'Links' makes connection with message, but misses mark as art

October 23, 1992|By John Dorsey | John Dorsey,Art Critic

"Links and Intersections" at Loyola is an ambitious, thoughtful, well-presented installation by husband-and-wife collaborators Howard and Mary McCoy. Together with the accompanying text, it makes its point clearly, successfully. But it's not a success as art.

The McCoys write, "We live in a dualist culture which tends to look at the world in terms of intersections dividing things up into easily classifiable compartments. Yet traditional peoples, who live more closely with the earth, have always been more concerned with the links between things, with connections and with unity.
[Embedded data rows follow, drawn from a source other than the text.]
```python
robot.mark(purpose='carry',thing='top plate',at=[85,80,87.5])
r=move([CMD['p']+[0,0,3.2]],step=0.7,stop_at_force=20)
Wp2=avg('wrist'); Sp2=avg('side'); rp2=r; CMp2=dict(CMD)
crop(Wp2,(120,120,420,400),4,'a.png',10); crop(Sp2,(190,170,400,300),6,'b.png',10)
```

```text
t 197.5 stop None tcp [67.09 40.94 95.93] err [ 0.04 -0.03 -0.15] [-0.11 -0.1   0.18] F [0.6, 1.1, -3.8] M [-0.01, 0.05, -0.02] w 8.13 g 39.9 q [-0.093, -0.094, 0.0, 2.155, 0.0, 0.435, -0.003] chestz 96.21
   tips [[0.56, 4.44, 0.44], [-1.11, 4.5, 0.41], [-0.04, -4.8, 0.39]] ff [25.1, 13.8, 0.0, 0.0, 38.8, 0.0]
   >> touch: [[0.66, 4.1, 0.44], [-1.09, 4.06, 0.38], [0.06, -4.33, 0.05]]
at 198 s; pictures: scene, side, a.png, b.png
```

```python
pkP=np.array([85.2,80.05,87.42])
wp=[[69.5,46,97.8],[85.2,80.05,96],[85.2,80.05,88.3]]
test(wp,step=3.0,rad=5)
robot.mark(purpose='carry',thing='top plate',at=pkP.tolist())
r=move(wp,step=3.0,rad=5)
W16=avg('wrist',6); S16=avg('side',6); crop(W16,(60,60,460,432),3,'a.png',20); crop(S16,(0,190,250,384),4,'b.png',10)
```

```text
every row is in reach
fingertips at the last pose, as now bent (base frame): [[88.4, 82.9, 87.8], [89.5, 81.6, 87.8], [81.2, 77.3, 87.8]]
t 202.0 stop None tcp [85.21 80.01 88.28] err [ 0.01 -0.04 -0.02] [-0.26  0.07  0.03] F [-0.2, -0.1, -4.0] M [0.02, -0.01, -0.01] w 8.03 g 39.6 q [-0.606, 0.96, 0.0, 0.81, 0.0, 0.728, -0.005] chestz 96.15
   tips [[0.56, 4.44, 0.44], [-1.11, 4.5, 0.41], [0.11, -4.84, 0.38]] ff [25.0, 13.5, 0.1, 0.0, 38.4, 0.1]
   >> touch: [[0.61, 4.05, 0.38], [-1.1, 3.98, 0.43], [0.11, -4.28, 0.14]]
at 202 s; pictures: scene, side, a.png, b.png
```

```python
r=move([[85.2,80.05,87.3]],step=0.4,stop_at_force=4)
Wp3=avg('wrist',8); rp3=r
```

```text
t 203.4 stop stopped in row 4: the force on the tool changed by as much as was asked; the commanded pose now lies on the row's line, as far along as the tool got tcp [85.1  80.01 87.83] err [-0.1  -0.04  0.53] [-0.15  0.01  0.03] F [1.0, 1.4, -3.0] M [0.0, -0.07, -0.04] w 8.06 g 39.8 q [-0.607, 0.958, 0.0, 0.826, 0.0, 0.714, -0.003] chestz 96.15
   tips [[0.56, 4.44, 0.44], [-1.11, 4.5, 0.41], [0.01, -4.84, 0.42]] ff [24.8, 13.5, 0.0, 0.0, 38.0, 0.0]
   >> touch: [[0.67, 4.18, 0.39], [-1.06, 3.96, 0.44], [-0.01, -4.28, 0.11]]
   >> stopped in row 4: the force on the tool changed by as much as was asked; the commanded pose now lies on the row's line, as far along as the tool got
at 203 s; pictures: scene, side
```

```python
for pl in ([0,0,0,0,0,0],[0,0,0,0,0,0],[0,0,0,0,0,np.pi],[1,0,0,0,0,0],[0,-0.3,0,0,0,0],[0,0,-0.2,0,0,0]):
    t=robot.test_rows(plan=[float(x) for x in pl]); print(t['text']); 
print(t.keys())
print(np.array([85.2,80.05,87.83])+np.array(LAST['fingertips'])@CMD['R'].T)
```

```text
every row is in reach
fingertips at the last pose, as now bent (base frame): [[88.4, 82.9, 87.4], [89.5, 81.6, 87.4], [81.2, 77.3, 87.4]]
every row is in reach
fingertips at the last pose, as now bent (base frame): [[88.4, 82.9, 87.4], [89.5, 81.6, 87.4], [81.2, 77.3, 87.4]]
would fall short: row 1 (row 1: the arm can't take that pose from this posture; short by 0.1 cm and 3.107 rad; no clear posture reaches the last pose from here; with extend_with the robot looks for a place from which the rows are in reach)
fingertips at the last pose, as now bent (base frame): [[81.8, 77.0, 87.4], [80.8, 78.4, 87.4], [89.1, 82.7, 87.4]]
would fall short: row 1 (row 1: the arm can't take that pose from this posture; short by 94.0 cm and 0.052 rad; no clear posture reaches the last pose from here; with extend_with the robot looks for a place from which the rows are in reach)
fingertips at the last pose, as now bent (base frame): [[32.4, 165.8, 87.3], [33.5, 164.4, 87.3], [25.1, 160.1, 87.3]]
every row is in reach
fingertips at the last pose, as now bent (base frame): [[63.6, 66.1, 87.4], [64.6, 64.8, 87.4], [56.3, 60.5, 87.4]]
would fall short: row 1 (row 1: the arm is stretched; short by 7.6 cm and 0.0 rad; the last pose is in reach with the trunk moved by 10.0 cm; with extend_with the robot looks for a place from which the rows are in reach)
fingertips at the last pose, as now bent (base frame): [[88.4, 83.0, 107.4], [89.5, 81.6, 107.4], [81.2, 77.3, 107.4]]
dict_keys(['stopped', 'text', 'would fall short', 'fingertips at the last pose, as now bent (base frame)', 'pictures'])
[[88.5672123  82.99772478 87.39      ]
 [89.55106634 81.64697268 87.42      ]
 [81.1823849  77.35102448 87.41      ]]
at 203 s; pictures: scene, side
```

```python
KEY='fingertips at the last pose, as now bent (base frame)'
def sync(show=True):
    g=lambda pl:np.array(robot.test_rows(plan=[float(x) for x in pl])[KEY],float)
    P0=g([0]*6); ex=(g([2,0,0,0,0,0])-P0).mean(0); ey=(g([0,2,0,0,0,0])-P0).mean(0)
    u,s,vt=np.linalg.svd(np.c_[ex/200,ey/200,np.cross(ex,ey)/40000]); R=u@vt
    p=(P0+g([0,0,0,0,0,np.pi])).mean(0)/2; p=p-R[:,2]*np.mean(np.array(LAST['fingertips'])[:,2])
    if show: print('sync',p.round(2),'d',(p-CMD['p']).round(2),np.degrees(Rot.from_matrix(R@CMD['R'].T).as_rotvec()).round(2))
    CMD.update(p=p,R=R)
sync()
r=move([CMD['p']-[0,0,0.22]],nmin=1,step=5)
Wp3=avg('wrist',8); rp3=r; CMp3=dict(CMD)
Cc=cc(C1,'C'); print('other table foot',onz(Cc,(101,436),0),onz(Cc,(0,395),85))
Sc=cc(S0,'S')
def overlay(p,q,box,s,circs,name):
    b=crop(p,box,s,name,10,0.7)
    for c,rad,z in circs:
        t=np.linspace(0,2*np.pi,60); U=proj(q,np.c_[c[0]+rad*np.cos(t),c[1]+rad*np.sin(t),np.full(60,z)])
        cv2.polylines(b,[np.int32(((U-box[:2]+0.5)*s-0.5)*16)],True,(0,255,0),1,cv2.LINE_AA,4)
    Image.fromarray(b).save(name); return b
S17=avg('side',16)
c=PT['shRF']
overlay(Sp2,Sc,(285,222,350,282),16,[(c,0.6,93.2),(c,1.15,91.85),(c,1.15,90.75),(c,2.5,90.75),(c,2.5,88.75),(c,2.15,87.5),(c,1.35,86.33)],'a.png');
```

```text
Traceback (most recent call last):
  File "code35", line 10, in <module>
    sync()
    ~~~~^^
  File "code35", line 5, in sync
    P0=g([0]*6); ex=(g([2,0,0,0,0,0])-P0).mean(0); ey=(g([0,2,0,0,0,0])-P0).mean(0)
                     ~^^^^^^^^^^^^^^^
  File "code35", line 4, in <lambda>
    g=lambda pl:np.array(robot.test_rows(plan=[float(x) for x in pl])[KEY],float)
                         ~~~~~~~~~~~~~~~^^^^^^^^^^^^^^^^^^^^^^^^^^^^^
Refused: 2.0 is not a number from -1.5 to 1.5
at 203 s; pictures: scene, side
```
In the face of our environmental crises, their viewpoint is worth considering."

BTC The installation is composed of symbols (made with "natural found objects and humble materials of everyday life") that have been meaningful to various peoples. Among these symbols are three intersecting circles (of leaves, stones and mirrored glass) which the McCoys' text tells us have stood for heaven, earth and the underworld, or light, movement and darkness, among other things. The intersection of two circles forms a fish-like shape that has had symbolic significance from ancient Egypt to Christianity.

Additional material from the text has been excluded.